American baseball player (1882–1969)

William Joseph "Jap" Barbeau (June 10, 1882 - September 10, 1969) was an American professional baseball infielder. He played in Major League Baseball for four seasons, primarily as a third baseman with the Cleveland Naps, Pittsburgh Pirates, and St. Louis Cardinals. Listed at 5 ft 5 in and 140 lb, he batted and threw right-handed.

==Career==
Barbeau started his professional baseball career in the minor leagues in 1905, playing for the Columbus Senators of the American Association. In August, his contract was purchased by the major league Cleveland Naps and he spent the rest of 1905 and 1906 with them. However, he had a .194 batting average in 1906 and was released. Barbeau returned to the American Association, playing for the Toledo Mud Hens in 1907 and 1908.

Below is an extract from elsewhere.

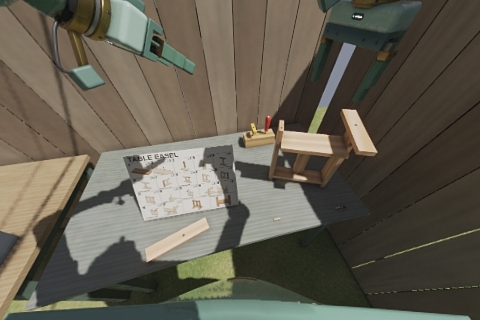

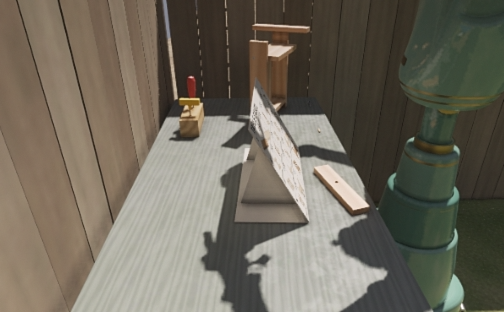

In 1909, Barbeau was the starting third baseman for the Pittsburgh Pirates, and was then traded to the St. Louis Cardinals in August. After a slow start in 1910, he was sent back to American Association, where he played for the Kansas City Blues, Milwaukee Brewers, and St. Paul Saints over the next several seasons. He also played one season in the Pacific Coast League, and one season in the Western League, last playing professionally in 1919.

Overall, in parts of four major league seasons, Barbeau batted .225 in 199 games. In 13 minor league seasons, he appeared in over 1500 games while batting above .290 at least three times; his minor-league records are incomplete for some seasons.